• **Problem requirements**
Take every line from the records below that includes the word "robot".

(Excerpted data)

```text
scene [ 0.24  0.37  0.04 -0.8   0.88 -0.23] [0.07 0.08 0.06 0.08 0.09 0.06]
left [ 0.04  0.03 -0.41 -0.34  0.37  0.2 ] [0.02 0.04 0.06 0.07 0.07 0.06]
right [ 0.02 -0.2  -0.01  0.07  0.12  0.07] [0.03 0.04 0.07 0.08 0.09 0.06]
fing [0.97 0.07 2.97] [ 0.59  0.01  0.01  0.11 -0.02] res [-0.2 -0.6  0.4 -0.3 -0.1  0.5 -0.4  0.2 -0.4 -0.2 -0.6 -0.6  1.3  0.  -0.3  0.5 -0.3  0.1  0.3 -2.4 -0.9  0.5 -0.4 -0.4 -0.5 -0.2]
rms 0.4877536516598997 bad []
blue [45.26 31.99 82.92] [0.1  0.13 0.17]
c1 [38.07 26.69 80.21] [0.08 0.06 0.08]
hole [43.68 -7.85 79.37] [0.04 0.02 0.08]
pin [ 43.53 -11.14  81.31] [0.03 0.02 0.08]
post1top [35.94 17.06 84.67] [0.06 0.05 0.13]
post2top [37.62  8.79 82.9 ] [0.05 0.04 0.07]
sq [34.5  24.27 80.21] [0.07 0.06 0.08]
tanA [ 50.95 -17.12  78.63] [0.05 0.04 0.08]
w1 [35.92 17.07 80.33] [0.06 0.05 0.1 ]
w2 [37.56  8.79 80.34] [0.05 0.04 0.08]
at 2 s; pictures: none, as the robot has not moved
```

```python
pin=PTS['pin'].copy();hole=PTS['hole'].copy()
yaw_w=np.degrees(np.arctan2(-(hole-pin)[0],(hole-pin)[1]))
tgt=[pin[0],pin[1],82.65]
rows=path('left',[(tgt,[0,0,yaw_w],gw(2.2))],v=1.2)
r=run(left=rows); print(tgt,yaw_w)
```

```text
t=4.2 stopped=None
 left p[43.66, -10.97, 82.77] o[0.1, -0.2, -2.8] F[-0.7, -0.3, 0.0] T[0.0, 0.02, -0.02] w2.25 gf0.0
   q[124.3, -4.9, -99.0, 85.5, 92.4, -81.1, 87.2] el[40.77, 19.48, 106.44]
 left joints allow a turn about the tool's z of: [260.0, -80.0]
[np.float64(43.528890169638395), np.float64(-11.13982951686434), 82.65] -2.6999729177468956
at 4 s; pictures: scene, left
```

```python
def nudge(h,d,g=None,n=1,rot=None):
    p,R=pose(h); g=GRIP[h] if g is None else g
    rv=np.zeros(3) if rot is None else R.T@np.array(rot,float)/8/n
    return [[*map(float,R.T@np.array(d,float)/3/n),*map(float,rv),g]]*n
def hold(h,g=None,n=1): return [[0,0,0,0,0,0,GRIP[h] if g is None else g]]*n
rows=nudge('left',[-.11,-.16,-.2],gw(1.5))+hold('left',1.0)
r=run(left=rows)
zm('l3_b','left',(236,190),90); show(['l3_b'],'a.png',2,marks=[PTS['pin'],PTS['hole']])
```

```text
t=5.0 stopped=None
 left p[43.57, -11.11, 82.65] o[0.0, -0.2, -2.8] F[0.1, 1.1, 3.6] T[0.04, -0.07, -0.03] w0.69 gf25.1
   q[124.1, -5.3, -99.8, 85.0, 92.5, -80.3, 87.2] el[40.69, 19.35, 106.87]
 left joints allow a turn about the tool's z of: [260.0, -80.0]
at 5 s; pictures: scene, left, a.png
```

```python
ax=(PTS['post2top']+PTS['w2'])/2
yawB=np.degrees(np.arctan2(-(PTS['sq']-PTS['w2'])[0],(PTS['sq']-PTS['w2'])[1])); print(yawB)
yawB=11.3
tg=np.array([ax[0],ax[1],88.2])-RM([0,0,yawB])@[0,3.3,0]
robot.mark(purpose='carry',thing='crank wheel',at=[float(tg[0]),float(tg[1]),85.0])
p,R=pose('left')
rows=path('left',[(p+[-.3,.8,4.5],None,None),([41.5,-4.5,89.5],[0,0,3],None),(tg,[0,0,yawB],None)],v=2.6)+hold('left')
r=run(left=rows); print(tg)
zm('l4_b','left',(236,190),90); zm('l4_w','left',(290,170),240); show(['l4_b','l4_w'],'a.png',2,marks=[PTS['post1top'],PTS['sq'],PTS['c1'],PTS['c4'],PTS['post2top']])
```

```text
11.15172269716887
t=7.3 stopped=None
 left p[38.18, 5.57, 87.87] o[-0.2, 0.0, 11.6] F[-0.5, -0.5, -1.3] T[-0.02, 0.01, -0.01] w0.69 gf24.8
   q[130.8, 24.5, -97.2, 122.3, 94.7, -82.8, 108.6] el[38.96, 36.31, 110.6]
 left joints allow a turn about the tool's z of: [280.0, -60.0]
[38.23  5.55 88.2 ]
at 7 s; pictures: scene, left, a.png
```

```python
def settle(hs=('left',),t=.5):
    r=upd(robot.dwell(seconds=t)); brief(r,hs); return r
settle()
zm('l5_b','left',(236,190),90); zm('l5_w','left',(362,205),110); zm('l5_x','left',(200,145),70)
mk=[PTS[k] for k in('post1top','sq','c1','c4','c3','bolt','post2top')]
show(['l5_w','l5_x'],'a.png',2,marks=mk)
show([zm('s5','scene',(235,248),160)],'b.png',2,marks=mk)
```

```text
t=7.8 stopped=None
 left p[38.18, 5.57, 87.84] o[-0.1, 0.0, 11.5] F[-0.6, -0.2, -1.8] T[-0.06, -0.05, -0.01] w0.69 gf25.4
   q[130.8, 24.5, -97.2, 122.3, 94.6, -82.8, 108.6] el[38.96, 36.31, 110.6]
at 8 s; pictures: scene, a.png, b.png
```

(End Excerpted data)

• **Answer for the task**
at 2 s; pictures: none, as the robot has not moved
robot.mark(purpose='carry',thing='crank wheel',at=[float(tg[0]),float(tg[1]),85.0])
    r=upd(robot.dwell(seconds=t)); brief(r,hs); return r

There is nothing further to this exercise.